Una ciudad mágica

Les escribo estas líneas en plena digestión del atracón de belleza que acabo de tener paseando por las calles de Jerusalén, en Israel. En el transcurso de los últimos diez años he visitado, explorado y catalogado de forma muy subjetiva más de 150 ciudades en todo el mundo y les puedo asegurar que nunca había experimentado una sensación como la que ha tomado posesión de mi cuerpo estas últimas horas.

El que les escribe esto no es para nada religioso, aunque siento mucha admiración por la capacidad que han tenido las religiones a lo largo de los siglos de dar forma y fondo a nuestras emociones a través de la arquitectura, la acústica y los efectos de iluminación. Recuerdo que hace años el primer sorprendido fui yo cuando me quedé sin respiración y se me humedecieron los ojos al entrar un sábado por la noche en Notre Dame de París mientras el coro ensayaba.

Aquí todo parece pensado para dejarte embobado, todo te traslada a otros mundos, culturas, momentos de la historia. Hay tal combinación ya no sólo de religiones sino de estilos artísticos, periodos creativos y prioridades estilísticas que hacen imposible que al cabo de un rato puedas seguir digiriendo más y te ves obligado a parar unos minutos.

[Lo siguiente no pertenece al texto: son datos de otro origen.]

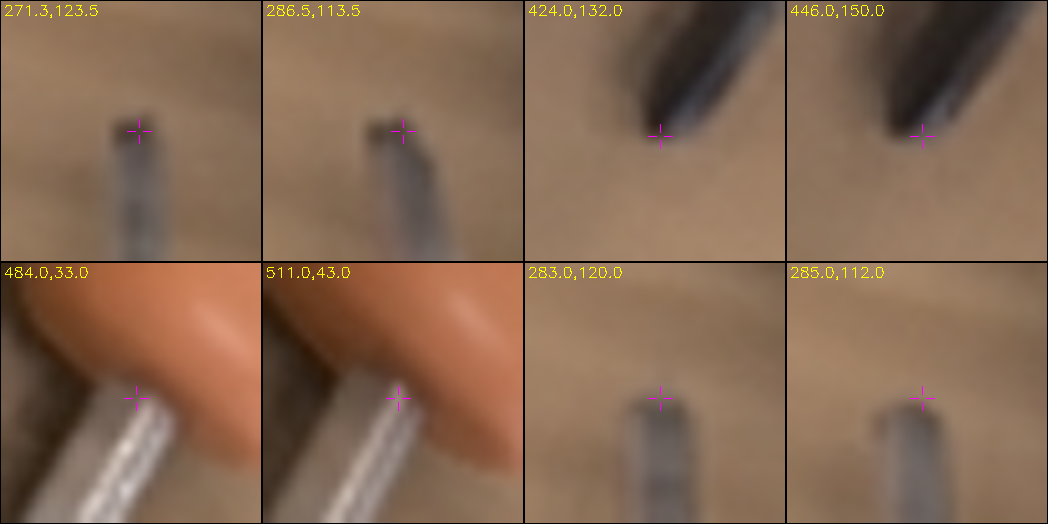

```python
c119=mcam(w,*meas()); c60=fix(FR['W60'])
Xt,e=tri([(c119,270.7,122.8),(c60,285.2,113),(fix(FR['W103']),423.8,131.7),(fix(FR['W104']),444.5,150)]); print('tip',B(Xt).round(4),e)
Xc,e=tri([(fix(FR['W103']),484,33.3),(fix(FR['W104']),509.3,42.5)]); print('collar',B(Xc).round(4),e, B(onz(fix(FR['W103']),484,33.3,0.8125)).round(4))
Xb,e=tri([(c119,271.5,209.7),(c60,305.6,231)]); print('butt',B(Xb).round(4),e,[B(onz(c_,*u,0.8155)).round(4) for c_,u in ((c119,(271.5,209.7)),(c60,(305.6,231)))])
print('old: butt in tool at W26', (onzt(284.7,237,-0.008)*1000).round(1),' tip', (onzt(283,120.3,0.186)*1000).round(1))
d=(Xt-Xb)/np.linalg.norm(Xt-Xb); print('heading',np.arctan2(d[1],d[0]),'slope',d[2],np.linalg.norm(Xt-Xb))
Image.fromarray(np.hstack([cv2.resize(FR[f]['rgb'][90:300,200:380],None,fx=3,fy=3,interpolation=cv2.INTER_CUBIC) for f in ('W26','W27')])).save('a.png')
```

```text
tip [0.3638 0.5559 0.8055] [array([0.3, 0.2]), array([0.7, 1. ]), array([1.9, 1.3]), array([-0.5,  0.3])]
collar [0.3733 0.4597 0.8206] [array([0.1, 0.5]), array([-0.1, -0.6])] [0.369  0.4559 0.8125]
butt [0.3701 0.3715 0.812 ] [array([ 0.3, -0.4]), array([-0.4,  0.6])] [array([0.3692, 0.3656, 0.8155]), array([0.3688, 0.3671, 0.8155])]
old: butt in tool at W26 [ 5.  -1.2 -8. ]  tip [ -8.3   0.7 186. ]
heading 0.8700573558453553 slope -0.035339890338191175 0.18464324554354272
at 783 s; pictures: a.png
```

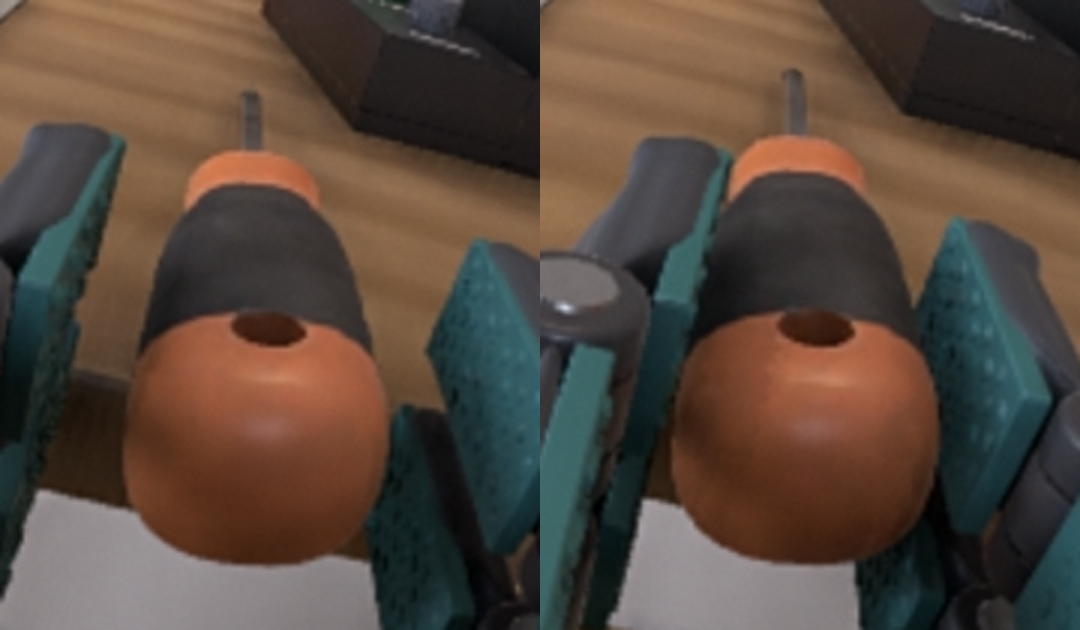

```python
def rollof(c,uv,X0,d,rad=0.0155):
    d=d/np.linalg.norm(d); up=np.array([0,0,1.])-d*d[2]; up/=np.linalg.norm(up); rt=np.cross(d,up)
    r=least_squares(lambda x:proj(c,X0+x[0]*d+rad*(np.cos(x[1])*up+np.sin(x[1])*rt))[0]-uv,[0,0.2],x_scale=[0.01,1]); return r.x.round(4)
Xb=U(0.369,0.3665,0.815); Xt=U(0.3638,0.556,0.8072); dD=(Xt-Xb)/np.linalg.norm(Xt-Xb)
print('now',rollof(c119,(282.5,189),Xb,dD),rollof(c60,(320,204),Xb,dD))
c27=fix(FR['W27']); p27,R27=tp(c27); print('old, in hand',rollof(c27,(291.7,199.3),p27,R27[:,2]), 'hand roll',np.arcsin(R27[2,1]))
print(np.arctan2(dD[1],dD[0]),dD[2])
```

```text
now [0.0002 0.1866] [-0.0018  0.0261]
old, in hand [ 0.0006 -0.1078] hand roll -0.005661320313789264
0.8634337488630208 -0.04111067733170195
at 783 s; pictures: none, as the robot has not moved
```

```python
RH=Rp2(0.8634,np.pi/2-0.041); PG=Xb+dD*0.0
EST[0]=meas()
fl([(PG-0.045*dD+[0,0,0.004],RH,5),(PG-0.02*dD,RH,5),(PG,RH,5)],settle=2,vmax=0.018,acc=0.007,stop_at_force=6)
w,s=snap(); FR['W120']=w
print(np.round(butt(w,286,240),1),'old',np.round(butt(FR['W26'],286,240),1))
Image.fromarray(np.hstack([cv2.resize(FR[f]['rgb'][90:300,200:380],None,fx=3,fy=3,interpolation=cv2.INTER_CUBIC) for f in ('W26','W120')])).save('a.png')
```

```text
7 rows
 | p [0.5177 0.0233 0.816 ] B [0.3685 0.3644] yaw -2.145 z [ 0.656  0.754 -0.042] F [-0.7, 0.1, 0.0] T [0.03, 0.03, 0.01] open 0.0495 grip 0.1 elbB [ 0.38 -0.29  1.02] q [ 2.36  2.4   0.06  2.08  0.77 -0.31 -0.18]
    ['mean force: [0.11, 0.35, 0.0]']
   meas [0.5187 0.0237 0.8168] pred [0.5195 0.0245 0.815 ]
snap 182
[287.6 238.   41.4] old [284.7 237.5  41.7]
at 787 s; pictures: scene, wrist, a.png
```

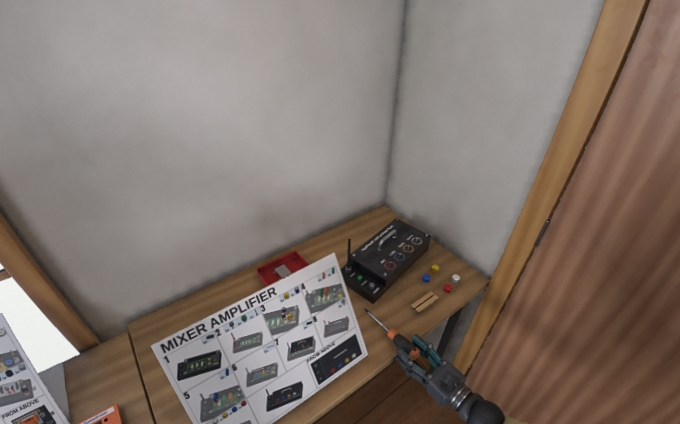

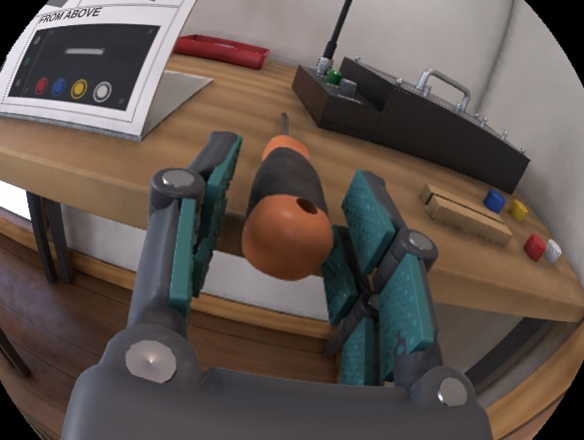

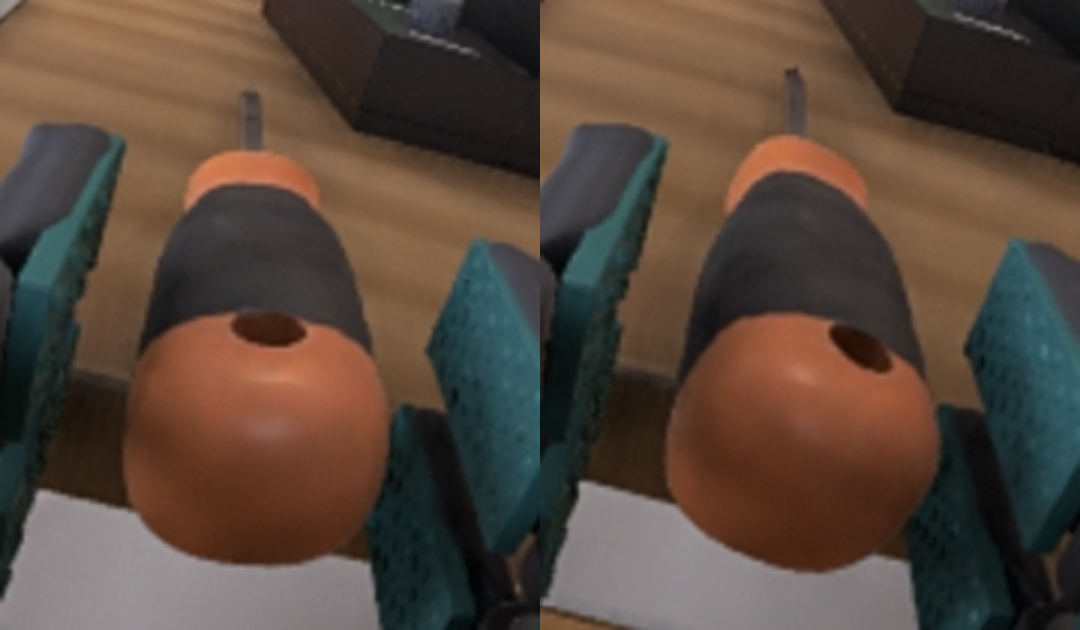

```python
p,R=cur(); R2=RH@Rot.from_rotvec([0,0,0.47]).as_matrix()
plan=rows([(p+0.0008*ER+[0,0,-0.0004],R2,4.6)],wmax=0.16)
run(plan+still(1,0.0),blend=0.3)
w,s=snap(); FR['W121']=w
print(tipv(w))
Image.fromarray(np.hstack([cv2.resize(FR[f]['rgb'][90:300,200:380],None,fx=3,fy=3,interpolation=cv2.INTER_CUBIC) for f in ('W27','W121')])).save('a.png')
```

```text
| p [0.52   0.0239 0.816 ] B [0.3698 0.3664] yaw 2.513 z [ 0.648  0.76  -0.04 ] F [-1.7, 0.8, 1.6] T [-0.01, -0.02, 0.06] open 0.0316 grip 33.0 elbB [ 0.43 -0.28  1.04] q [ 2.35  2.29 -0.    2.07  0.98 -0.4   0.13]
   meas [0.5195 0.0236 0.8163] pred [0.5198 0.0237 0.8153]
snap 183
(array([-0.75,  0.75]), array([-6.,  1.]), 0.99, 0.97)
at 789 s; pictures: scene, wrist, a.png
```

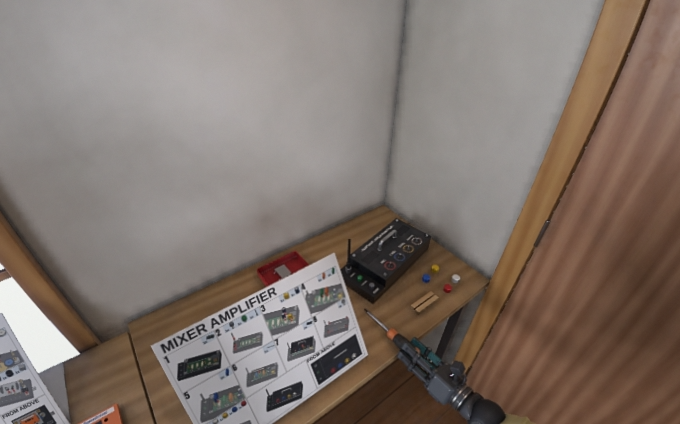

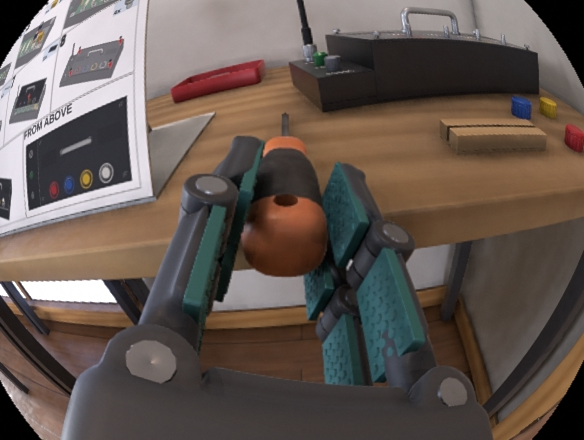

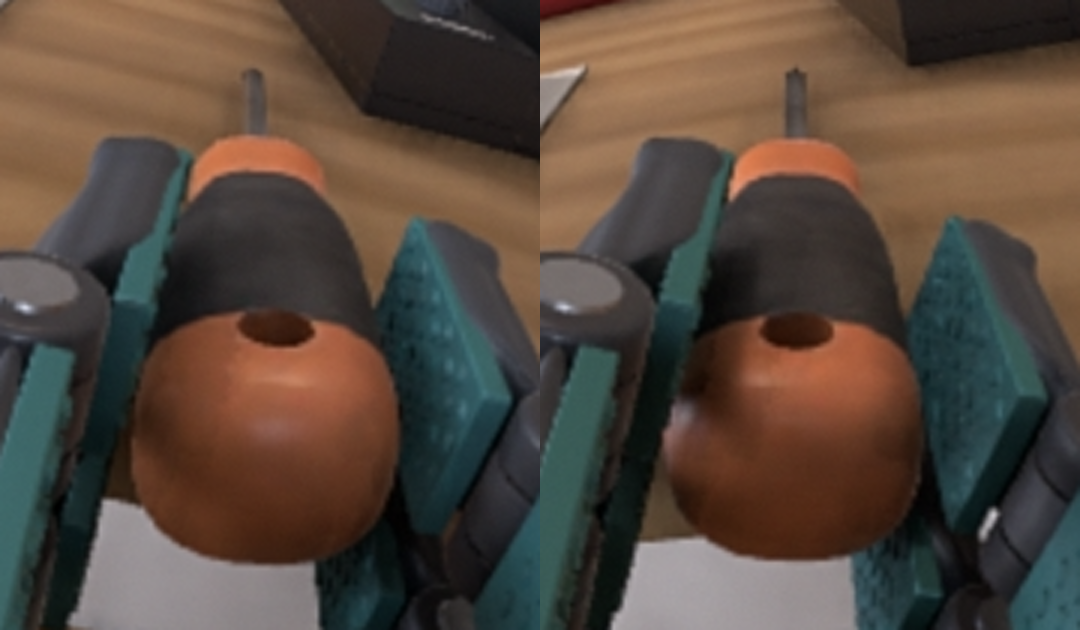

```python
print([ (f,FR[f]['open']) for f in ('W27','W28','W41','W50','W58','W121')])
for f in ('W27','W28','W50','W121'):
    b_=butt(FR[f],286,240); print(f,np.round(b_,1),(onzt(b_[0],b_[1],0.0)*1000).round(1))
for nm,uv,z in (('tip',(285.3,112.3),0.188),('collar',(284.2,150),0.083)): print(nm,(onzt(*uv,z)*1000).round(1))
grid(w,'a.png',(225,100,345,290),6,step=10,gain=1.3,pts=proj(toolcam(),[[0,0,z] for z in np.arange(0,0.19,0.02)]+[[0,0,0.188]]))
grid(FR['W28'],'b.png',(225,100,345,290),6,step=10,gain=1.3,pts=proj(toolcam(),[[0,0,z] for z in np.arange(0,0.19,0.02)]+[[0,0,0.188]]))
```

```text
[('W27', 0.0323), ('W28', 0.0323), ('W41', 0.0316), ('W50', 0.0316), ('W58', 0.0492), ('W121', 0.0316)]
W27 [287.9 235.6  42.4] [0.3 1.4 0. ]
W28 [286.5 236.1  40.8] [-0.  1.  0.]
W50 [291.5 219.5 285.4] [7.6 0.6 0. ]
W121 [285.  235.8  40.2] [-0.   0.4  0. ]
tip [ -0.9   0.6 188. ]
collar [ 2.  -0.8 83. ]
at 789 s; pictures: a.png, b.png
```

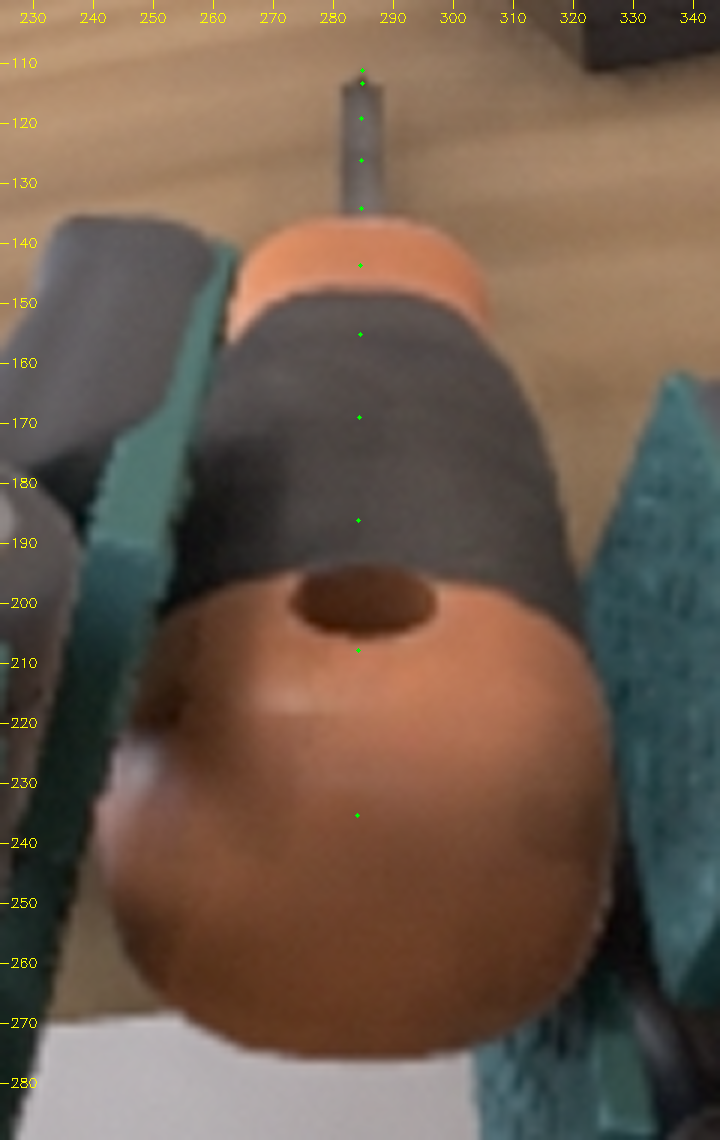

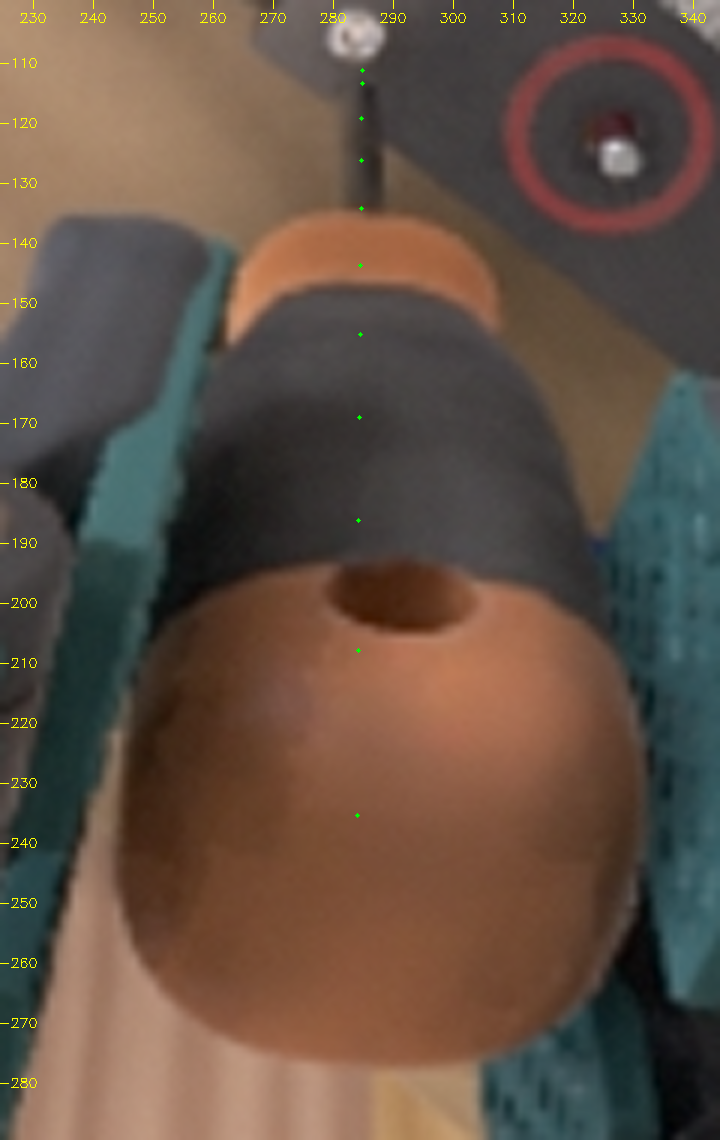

No hace falta ser un experto en nada para saber la de expertos que han contribuido a esta ciudad.

Paseando por las calles de Jerusalén entiendes el porqué de tanta alabanza por parte del que ha estado, que no suele cansarse de decirte la magia que rodea esta ciudad milenaria. Sólo llevo unas horas aquí (mi teléfono dice que he caminado 12 kilómetros) y ya sé que cuando me vaya planificaré en el vuelo de vuelta la siguiente vez que visitaré esta ciudad.

No quiero desvelarles todavía mis impresiones en detalle (lo haré la semana que viene, cuando haya podido digerirlo) pero sí quería compartir con ustedes el sobrecogimiento y la absoluta humildad que uno siente al pasear la mágica ciudad de Jerusalén. Limpia, silenciosa, tranquila y con cientos de capas de historia.